Premessa e articolo di Antonio Gramsci (1917)

Premessa

        È una commedia in tre atti derivata dalla novella Tirocinio (1905). La stesura è stata effettuata nell’aprile-maggio 1917. E stata rappresentata per la prima volta il 27 novembre 1917 al Teatro Carignano di Torino, protagonisti Ruggeri e la Vergani.

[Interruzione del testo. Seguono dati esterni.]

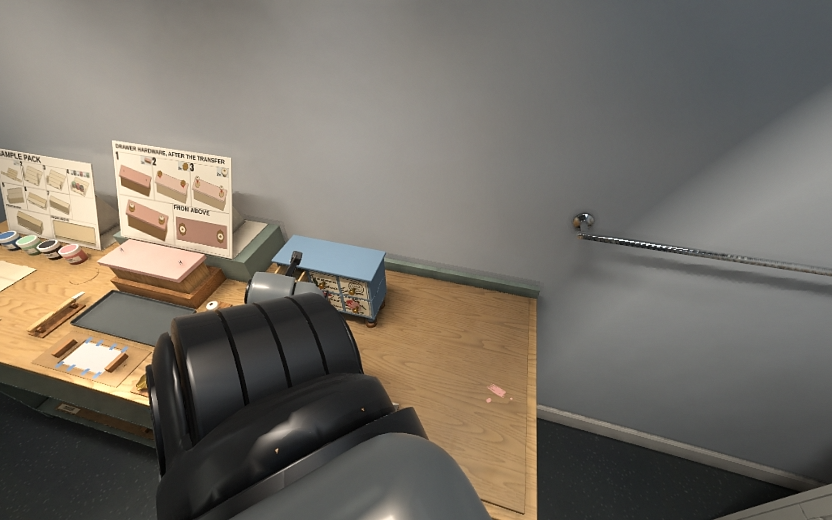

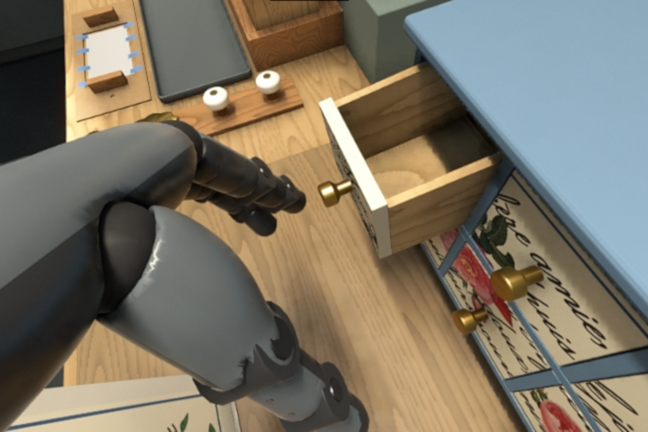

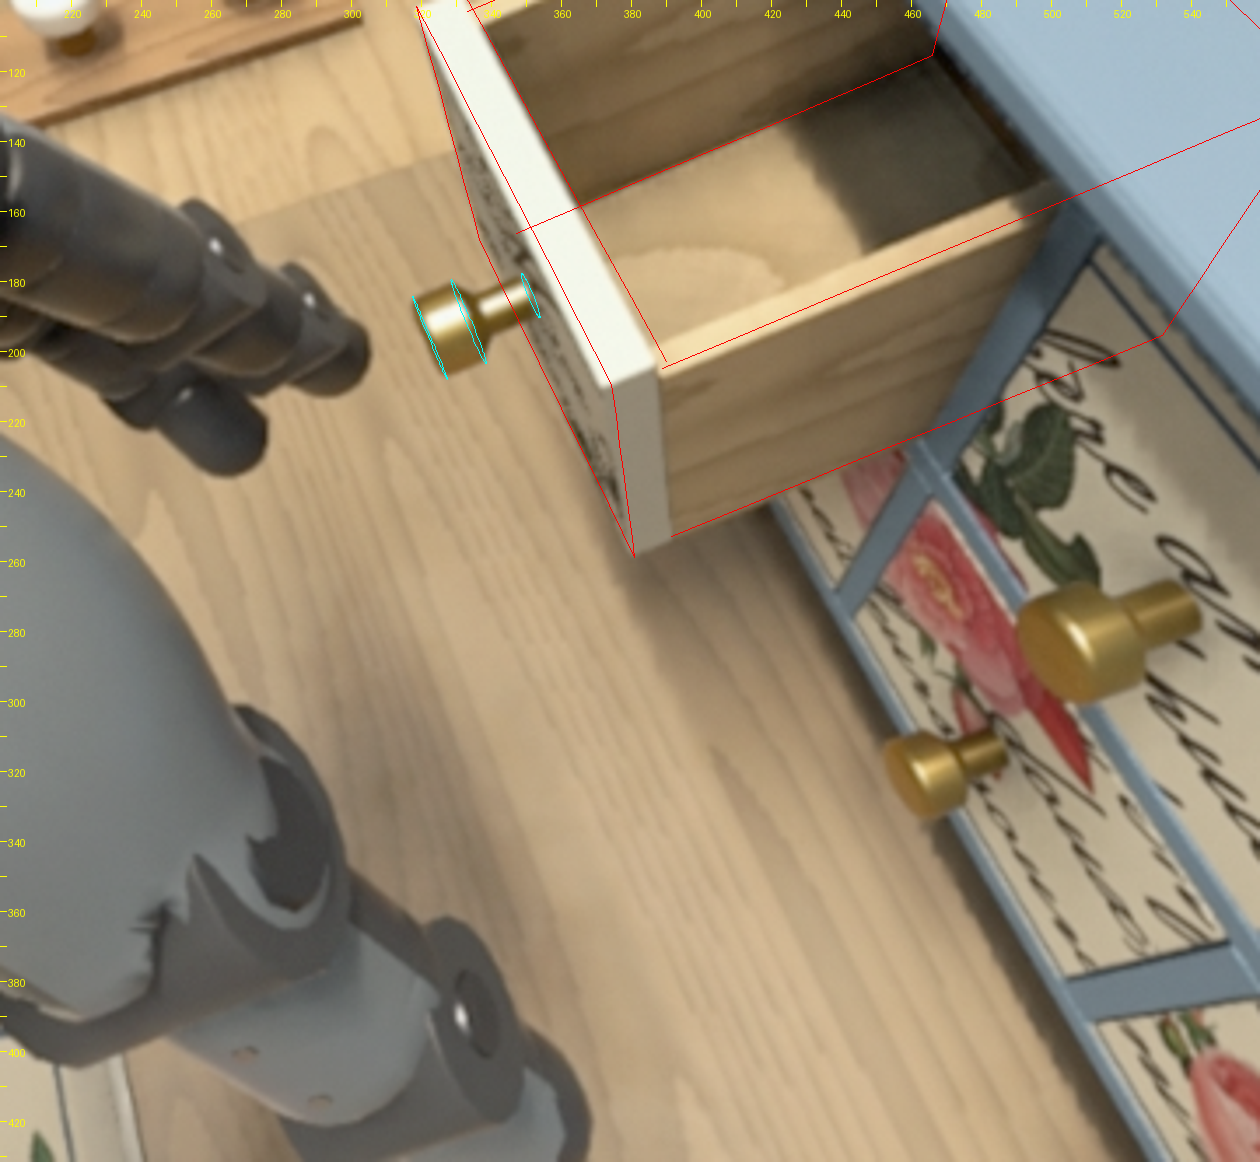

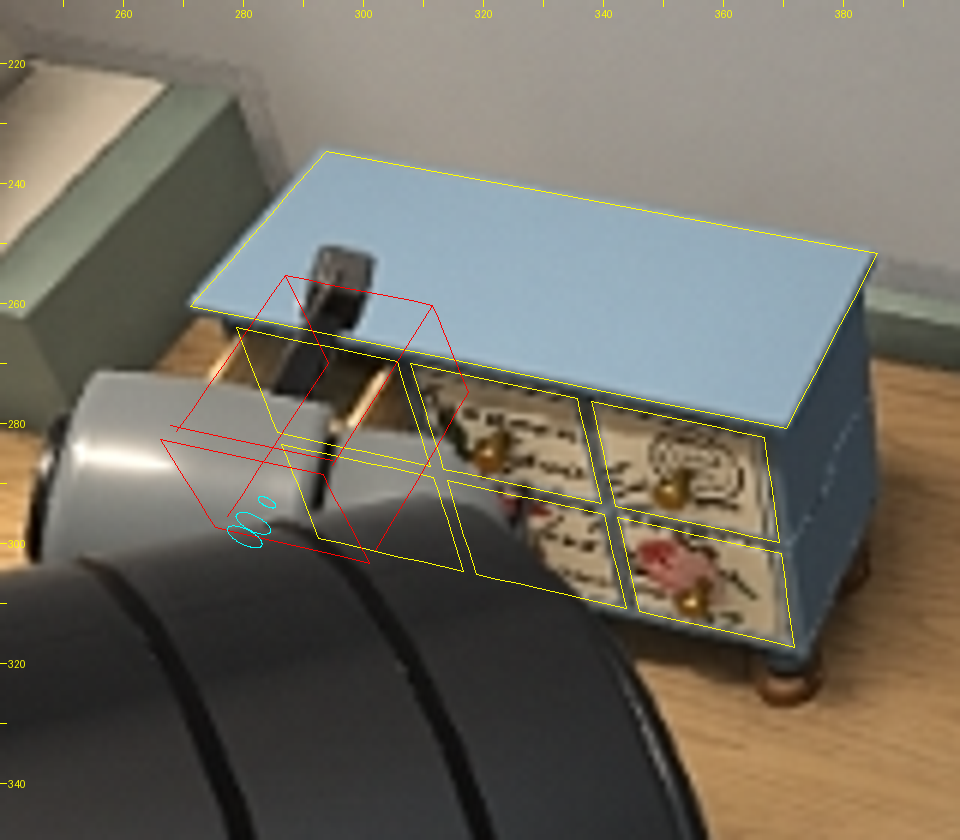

        Angelo Baldovino accetta la proposta di sposare Agata, messa incinta dal marchese Fabio Colli, che non può sposarla perché già ammogliato. Egli dovrà essere soltanto in apparenza un marito, per salvaguardare la rispettabilità di Agata e consentire al marchese di continuare a frequentarla. Baldovino è stato scelto per questo singolare compito perché uomo fallito, di scarsa moralità, ritenuto pronto ad accettare ogni proposta per guadagno; invece egli prende la cosa con estrema serietà, per la prima volta ha un compito serio da assolvere, pensa di poter rendersi utile alla ragazza in difficoltà, ed nascituro cui potrà dare il suo nome, allo stesso marchese Fabio, legato a una moglie che lo tradisce. La sua risposta è chiarissima: «Sposerò per finta una donna; ma sul serio io sposo l’onestà». Già nel dialogo preliminare con Fabio dichiara che diventerà «un tiranno», per ottenere che tutti stiano dignitosamente ai patti. E, in realtà, dimostrerà un rigido rigore morale che metterà in soggezione e in difficoltà tutti. Agata, che ormai pensa soltanto a essere madre e quando nascerà il figlio si dedicherà interamente a lui, dopo il matrimonio, non vuole più avere contatti con Fabio. Il marchese ne è esasperato; crea una società e chiama Baldovino a farne parte, sperando che rubi o, alla peggio, di tendergli una trappola per accusarlo di disonestà e liberarsi di lui. Baldovino si comporta nella società con competenza e rigore morale, risul­tando d’esempio agli altri. Il suo comportamento – egli dice – gli fa provare «il piacere dei Santi negli affreschi delle chiese». A Fabio non resta che tendergli una trappola; ma Baldovino lo smaschera di fronte ad Agata e, dopo aver fatto balenare che il maldestro tentativo tornerebbe a danno del bambino che porta il suo nome, si dice, comunque, pronto ad andarsene, a essere accusato di furto, purché a rubare per lui sia Fabio, al quale va accollato tutto il peso dello squallido intrigo.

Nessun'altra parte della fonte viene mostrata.